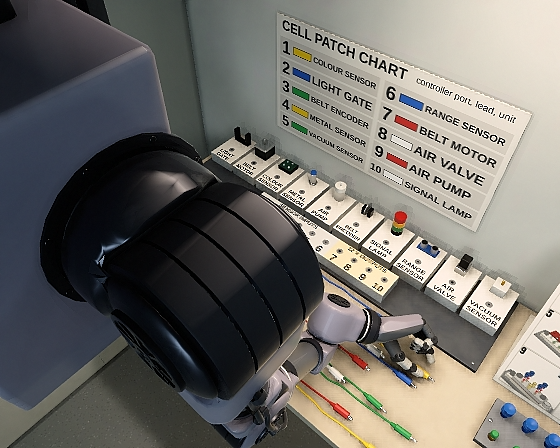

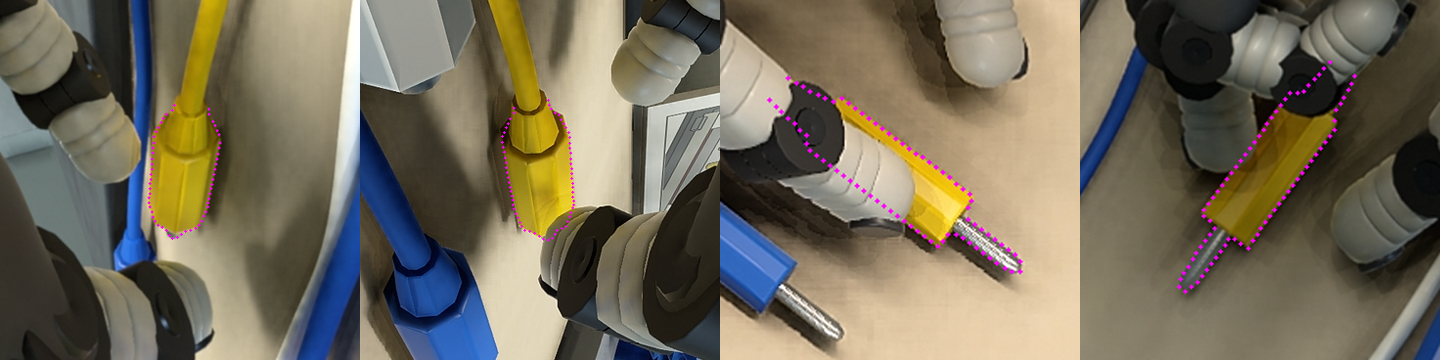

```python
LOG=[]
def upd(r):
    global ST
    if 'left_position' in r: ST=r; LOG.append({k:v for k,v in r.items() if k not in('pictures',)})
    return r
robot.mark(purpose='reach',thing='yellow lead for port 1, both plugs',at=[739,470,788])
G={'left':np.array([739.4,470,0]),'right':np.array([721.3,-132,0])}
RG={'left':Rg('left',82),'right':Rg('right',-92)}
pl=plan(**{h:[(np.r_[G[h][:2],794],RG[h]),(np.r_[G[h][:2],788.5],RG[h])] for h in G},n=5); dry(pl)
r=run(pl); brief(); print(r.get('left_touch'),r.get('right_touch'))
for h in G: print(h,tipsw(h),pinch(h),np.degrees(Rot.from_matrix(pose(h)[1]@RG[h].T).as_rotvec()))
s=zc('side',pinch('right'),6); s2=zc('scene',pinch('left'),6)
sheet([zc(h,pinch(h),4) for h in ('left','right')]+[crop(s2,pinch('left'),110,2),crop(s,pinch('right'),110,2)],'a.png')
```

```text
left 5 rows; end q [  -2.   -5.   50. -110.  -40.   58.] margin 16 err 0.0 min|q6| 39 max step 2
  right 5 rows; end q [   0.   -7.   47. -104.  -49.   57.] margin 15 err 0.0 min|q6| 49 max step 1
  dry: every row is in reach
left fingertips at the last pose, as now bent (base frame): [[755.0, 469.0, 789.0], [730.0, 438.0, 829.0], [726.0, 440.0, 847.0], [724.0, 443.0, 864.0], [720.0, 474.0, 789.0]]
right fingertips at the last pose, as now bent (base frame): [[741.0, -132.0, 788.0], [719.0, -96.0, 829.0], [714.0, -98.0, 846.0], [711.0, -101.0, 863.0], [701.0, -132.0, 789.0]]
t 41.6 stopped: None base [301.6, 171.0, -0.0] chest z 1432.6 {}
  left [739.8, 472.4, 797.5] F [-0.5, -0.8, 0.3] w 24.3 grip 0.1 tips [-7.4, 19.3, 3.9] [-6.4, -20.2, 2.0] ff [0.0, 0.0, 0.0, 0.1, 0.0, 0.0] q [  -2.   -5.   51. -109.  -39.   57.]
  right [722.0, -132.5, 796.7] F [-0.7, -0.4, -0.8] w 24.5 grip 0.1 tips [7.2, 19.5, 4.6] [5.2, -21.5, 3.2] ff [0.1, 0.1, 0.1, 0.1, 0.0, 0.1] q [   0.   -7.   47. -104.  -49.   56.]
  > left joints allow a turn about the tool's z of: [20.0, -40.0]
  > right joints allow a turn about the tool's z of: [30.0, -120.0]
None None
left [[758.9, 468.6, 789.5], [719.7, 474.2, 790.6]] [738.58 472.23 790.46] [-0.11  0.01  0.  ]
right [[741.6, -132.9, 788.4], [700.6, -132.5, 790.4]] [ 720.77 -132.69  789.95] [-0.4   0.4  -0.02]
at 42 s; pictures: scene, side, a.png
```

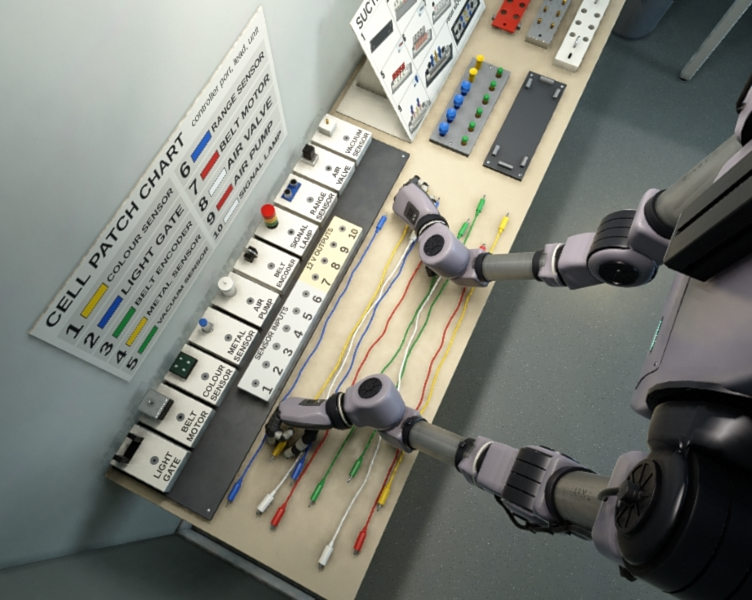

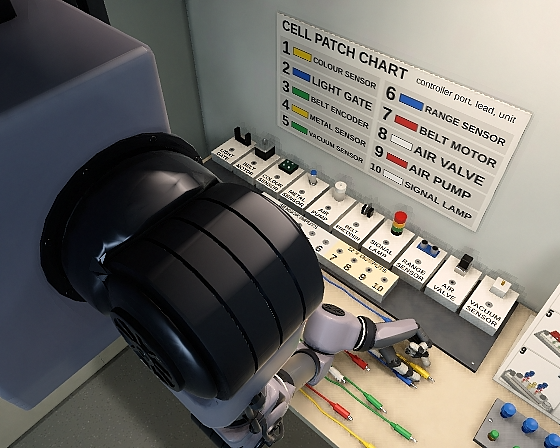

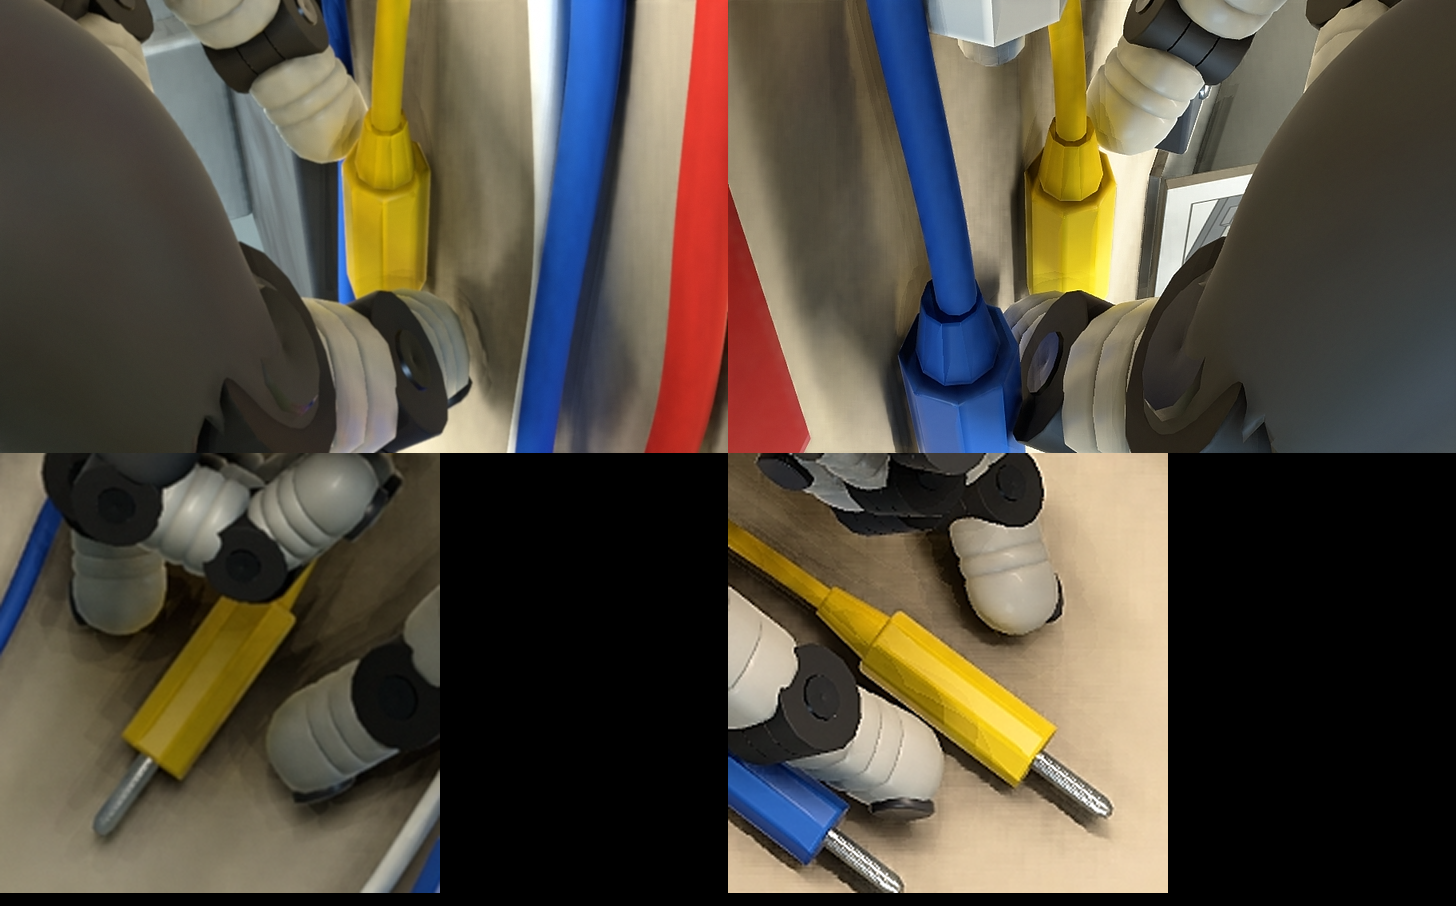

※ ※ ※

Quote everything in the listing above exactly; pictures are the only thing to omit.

```python
LOG=[]
def upd(r):
    global ST
    if 'left_position' in r: ST=r; LOG.append({k:v for k,v in r.items() if k not in('pictures',)})
    return r
robot.mark(purpose='reach',thing='yellow lead for port 1, both plugs',at=[739,470,788])
G={'left':np.array([739.4,470,0]),'right':np.array([721.3,-132,0])}
RG={'left':Rg('left',82),'right':Rg('right',-92)}
pl=plan(**{h:[(np.r_[G[h][:2],794],RG[h]),(np.r_[G[h][:2],788.5],RG[h])] for h in G},n=5); dry(pl)
r=run(pl); brief(); print(r.get('left_touch'),r.get('right_touch'))
for h in G: print(h,tipsw(h),pinch(h),np.degrees(Rot.from_matrix(pose(h)[1]@RG[h].T).as_rotvec()))
s=zc('side',pinch('right'),6); s2=zc('scene',pinch('left'),6)
sheet([zc(h,pinch(h),4) for h in ('left','right')]+[crop(s2,pinch('left'),110,2),crop(s,pinch('right'),110,2)],'a.png')
```

```text
left 5 rows; end q [  -2.   -5.   50. -110.  -40.   58.] margin 16 err 0.0 min|q6| 39 max step 2
  right 5 rows; end q [   0.   -7.   47. -104.  -49.   57.] margin 15 err 0.0 min|q6| 49 max step 1
  dry: every row is in reach
left fingertips at the last pose, as now bent (base frame): [[755.0, 469.0, 789.0], [730.0, 438.0, 829.0], [726.0, 440.0, 847.0], [724.0, 443.0, 864.0], [720.0, 474.0, 789.0]]
right fingertips at the last pose, as now bent (base frame): [[741.0, -132.0, 788.0], [719.0, -96.0, 829.0], [714.0, -98.0, 846.0], [711.0, -101.0, 863.0], [701.0, -132.0, 789.0]]
t 41.6 stopped: None base [301.6, 171.0, -0.0] chest z 1432.6 {}
  left [739.8, 472.4, 797.5] F [-0.5, -0.8, 0.3] w 24.3 grip 0.1 tips [-7.4, 19.3, 3.9] [-6.4, -20.2, 2.0] ff [0.0, 0.0, 0.0, 0.1, 0.0, 0.0] q [  -2.   -5.   51. -109.  -39.   57.]
  right [722.0, -132.5, 796.7] F [-0.7, -0.4, -0.8] w 24.5 grip 0.1 tips [7.2, 19.5, 4.6] [5.2, -21.5, 3.2] ff [0.1, 0.1, 0.1, 0.1, 0.0, 0.1] q [   0.   -7.   47. -104.  -49.   56.]
  > left joints allow a turn about the tool's z of: [20.0, -40.0]
  > right joints allow a turn about the tool's z of: [30.0, -120.0]
None None
left [[758.9, 468.6, 789.5], [719.7, 474.2, 790.6]] [738.58 472.23 790.46] [-0.11  0.01  0.  ]
right [[741.6, -132.9, 788.4], [700.6, -132.5, 790.4]] [ 720.77 -132.69  789.95] [-0.4   0.4  -0.02]
at 42 s; pictures: scene, side, a.png
```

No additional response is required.